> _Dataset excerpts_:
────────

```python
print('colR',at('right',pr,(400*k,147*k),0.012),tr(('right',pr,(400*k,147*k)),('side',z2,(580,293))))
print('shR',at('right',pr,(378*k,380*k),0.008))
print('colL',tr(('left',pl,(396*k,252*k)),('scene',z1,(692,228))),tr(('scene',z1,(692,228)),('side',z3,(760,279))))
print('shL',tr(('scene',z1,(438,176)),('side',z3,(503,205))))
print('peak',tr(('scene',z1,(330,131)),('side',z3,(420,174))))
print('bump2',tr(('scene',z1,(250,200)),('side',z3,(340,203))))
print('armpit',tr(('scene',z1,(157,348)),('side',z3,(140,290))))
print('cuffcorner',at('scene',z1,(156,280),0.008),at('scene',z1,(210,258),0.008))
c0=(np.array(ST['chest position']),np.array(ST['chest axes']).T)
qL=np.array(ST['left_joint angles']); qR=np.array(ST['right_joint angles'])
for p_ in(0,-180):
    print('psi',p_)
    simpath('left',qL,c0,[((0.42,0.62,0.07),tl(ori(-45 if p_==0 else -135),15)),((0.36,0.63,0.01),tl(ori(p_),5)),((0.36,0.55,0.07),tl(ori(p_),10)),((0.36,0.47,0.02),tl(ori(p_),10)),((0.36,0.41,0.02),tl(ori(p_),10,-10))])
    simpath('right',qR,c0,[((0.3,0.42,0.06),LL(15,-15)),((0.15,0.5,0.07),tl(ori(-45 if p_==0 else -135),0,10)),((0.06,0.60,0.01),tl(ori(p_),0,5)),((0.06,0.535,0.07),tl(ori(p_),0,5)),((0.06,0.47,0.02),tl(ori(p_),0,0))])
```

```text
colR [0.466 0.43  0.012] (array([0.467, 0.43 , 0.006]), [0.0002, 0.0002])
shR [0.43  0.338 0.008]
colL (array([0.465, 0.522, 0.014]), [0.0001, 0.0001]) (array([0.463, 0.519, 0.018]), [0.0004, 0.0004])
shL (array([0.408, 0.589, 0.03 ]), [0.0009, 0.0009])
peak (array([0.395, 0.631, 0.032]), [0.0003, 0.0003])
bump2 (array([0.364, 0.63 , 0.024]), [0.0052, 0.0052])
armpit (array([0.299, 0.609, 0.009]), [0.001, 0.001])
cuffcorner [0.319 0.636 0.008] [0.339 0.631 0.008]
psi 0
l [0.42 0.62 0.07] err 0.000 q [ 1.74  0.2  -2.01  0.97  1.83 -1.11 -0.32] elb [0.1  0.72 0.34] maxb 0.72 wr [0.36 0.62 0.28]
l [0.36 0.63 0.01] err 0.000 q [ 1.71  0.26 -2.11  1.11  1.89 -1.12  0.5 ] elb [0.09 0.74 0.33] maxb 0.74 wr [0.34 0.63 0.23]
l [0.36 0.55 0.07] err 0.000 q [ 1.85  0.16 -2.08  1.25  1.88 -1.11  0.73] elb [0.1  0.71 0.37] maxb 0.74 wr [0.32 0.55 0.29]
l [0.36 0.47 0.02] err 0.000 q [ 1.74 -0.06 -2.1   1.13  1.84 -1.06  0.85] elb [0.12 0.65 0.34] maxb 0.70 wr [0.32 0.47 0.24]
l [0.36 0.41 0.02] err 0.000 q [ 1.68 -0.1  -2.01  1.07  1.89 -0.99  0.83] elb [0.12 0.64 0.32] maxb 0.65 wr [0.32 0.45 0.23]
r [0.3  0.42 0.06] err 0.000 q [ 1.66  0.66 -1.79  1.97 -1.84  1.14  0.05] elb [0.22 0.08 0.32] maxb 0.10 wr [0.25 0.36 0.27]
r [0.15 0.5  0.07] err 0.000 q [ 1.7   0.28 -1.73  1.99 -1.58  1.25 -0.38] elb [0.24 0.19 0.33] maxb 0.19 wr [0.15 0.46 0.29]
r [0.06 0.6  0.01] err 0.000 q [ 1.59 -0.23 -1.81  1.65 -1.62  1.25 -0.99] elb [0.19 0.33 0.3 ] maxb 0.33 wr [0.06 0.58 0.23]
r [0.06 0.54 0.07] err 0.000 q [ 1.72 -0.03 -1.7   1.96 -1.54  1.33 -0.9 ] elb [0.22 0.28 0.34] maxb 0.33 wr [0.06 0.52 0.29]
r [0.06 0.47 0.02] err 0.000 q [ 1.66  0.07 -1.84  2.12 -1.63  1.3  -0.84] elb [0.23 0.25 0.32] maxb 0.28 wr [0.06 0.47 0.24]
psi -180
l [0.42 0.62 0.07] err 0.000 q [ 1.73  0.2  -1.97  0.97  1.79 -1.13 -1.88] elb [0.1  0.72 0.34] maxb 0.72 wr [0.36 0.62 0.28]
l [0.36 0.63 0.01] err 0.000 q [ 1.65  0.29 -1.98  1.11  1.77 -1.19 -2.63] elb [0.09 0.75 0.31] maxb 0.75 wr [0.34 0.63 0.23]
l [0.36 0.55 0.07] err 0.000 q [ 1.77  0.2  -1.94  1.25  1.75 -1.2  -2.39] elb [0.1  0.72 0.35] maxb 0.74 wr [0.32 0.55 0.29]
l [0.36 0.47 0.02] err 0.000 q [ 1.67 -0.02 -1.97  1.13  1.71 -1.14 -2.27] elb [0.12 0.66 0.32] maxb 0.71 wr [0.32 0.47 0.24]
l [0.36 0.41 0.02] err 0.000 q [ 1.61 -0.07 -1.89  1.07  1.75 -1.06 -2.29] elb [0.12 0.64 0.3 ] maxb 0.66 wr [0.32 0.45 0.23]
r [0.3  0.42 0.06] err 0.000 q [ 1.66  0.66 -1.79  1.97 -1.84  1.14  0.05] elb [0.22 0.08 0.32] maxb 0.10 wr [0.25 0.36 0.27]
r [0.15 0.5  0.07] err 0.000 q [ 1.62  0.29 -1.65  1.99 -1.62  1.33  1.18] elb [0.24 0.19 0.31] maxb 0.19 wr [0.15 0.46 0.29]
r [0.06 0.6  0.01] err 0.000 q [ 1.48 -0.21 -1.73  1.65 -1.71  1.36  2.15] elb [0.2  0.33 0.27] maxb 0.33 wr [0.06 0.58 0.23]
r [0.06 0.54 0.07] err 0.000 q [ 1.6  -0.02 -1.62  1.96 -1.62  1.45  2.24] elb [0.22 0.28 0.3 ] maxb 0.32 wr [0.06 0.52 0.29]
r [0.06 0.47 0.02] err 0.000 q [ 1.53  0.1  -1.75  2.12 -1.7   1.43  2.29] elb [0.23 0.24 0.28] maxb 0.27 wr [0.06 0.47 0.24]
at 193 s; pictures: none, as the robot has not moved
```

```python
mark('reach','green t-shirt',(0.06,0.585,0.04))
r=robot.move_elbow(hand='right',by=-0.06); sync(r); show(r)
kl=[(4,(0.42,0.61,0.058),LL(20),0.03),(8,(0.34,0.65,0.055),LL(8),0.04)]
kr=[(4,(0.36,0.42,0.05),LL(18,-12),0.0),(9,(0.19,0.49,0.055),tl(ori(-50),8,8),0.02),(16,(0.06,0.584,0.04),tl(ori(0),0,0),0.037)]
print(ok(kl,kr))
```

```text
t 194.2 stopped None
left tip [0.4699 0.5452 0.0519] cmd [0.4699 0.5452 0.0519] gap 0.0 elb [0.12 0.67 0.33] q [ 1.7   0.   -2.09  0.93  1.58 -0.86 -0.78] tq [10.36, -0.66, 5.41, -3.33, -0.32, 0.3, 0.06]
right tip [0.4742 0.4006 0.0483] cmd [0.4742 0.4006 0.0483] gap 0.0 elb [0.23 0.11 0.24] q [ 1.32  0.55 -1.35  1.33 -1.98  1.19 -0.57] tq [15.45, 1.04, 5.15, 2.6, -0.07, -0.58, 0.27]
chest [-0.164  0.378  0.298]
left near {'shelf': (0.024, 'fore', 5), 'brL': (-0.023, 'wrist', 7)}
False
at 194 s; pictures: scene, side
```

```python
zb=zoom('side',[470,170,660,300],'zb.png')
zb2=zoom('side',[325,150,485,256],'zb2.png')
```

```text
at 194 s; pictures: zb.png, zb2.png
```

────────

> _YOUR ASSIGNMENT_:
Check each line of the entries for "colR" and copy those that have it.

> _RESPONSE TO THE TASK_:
print('colR',at('right',pr,(400*k,147*k),0.012),tr(('right',pr,(400*k,147*k)),('side',z2,(580,293))))
colR [0.466 0.43  0.012] (array([0.467, 0.43 , 0.006]), [0.0002, 0.0002])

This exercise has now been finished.